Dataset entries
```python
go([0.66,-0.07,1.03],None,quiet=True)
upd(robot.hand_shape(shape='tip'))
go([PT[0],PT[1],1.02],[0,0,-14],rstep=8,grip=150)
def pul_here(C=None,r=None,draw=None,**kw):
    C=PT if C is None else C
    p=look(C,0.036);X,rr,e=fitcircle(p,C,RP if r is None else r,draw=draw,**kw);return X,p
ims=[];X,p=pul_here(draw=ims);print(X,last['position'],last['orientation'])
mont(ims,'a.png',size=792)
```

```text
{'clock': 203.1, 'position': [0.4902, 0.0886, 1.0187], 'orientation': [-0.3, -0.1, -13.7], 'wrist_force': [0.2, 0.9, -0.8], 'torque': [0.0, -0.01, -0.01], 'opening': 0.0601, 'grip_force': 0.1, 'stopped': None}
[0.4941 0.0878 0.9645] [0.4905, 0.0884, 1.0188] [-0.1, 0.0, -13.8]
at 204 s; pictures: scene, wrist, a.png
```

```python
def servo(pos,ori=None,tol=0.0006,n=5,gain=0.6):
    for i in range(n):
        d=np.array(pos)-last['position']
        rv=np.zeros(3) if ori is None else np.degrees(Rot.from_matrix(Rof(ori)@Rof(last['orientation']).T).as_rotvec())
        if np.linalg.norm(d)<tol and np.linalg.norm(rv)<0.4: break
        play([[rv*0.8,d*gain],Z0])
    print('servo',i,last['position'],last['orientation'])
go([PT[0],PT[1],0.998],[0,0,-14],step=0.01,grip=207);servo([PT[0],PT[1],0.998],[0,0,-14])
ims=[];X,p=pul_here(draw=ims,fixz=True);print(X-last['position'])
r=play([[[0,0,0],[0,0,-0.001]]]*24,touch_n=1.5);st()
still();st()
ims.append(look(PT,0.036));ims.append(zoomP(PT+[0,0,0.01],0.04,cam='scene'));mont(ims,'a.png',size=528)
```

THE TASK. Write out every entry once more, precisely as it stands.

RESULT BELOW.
```python
go([0.66,-0.07,1.03],None,quiet=True)
upd(robot.hand_shape(shape='tip'))
go([PT[0],PT[1],1.02],[0,0,-14],rstep=8,grip=150)
def pul_here(C=None,r=None,draw=None,**kw):
    C=PT if C is None else C
    p=look(C,0.036);X,rr,e=fitcircle(p,C,RP if r is None else r,draw=draw,**kw);return X,p
ims=[];X,p=pul_here(draw=ims);print(X,last['position'],last['orientation'])
mont(ims,'a.png',size=792)
```

```text
{'clock': 203.1, 'position': [0.4902, 0.0886, 1.0187], 'orientation': [-0.3, -0.1, -13.7], 'wrist_force': [0.2, 0.9, -0.8], 'torque': [0.0, -0.01, -0.01], 'opening': 0.0601, 'grip_force': 0.1, 'stopped': None}
[0.4941 0.0878 0.9645] [0.4905, 0.0884, 1.0188] [-0.1, 0.0, -13.8]
at 204 s; pictures: scene, wrist, a.png
```

```python
def servo(pos,ori=None,tol=0.0006,n=5,gain=0.6):
    for i in range(n):
        d=np.array(pos)-last['position']
        rv=np.zeros(3) if ori is None else np.degrees(Rot.from_matrix(Rof(ori)@Rof(last['orientation']).T).as_rotvec())
        if np.linalg.norm(d)<tol and np.linalg.norm(rv)<0.4: break
        play([[rv*0.8,d*gain],Z0])
    print('servo',i,last['position'],last['orientation'])
go([PT[0],PT[1],0.998],[0,0,-14],step=0.01,grip=207);servo([PT[0],PT[1],0.998],[0,0,-14])
ims=[];X,p=pul_here(draw=ims,fixz=True);print(X-last['position'])
r=play([[[0,0,0],[0,0,-0.001]]]*24,touch_n=1.5);st()
still();st()
ims.append(look(PT,0.036));ims.append(zoomP(PT+[0,0,0.01],0.04,cam='scene'));mont(ims,'a.png',size=528)
```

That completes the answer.